Signing up for an absentee ballot was cause for celebration. It meant that I would be out-of-state for the next year! So, consulting one of my running lists of "Things-to-Do-Before-I-Leave" I was reminded to do that. The way I figure it is that I owe it to my rather run-of-the-mill idea of good citizenship to vote. I figure what Florida owes me in return is to see that my vote is counted...correctly counted. Given Florida's recent history, the odds of that happening are slim-to-none. There is good cause to wonder whether absentee ballots are counted more correctly than regular ballots. Never mind! I will be marking my ballot in the Glacier Peak Wilderness Area of Washington State, and that makes all the difference.

The suitcases are packed. The car is filled with the gas. The itinerary is in place. All systems are on "GO!" Tomorrow morning I put the key in the ignition and head out...one mile at a time...and thousands of them.

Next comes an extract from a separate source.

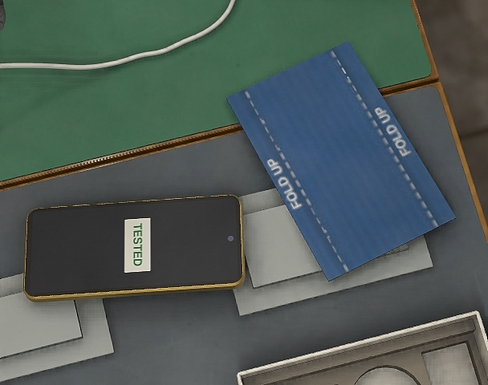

As usual, the cats are freaking out. As soon as the suitcases came out of hiding, they seemed to be...different. It is like, "Oh, NO! Here she goes again." They mew, they follow me around from room to room, their behavior is a bit odd (interpretation: they curl up together on top of one of the suitcases to sleep). If they knew that this time the trip will last over a year, then I don't know what they might come up with to impede my progress.

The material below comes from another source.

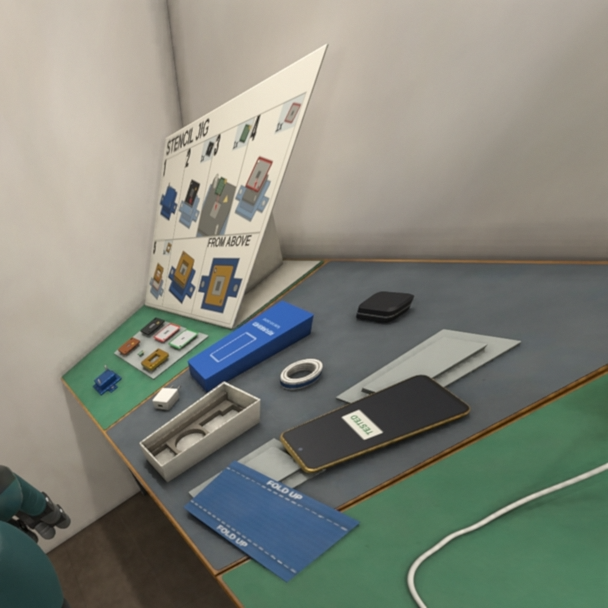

First stop tomorrow is an Exit off I-59 north of Birmingham. I am meeting a friend (of my parents!!) for lunch at a Cracker Barrel. If you do not know what a Cracker Barrel is, then you are not "southern". It also means that you have never even traveled through the South...they are regularly situated at interstate exits, never anywhere else,,, and are usually about 50-60 miles apart. And furthermore it means that you haven't a clue what is meant by the term "sweet tea"! I know that you are thinking that the term "sweet tea" is not so difficult a concept, but as I said before, you haven't a clue. At a Cracker Barrel, if you order iced tea, the waitress/waiter's immediate response is, "Sweet or unsweet?" If you are in doubt, order "unsweet" and sweeten it yourself.

At Holden Village when villagers or staff members depart, there is a Prayer of Farewell that goes with them. All Holdenites know the payer so well that they could repeat it in their sleep, but for those of you who have never heard it, I will share it with you here. As I leave on this long trip, it serves me well to keep its words ever before me.

Prayer of Farewell

Lord God,
You have called you servants to ventures
of which we cannot see the ending,
by paths as yet untrodden,
through perils unknown.
Give us faith to go out with good courage,
not knowing where we go,
but only that your hand is leading us
and your love supporting us,
Through Jesus Christ our Lord
Amen.

Enough said.

Sunday, April 6, 2008

A Self-Taught Dog's Newest Trick

This is, admittedly, an experiment. On the third day hence, I leave for the Northwest to be in residence at Holden Village for a year. I have been convinced by my next-door-neighbor, Susan Beasley, to forego the vicarious pleasures of writing so very many letters and instead to become a part of the with-it generation and set up my own blog. The idea is that anyone who is interested in keeping up with my goings on can do so whenever they get the urge to check in on me to see what is going on and where I am...whatever from wherever.

SO! I have made it through the step-by-step set-up process and it is time to check it out and see if this thing will manifest itself on the designated website.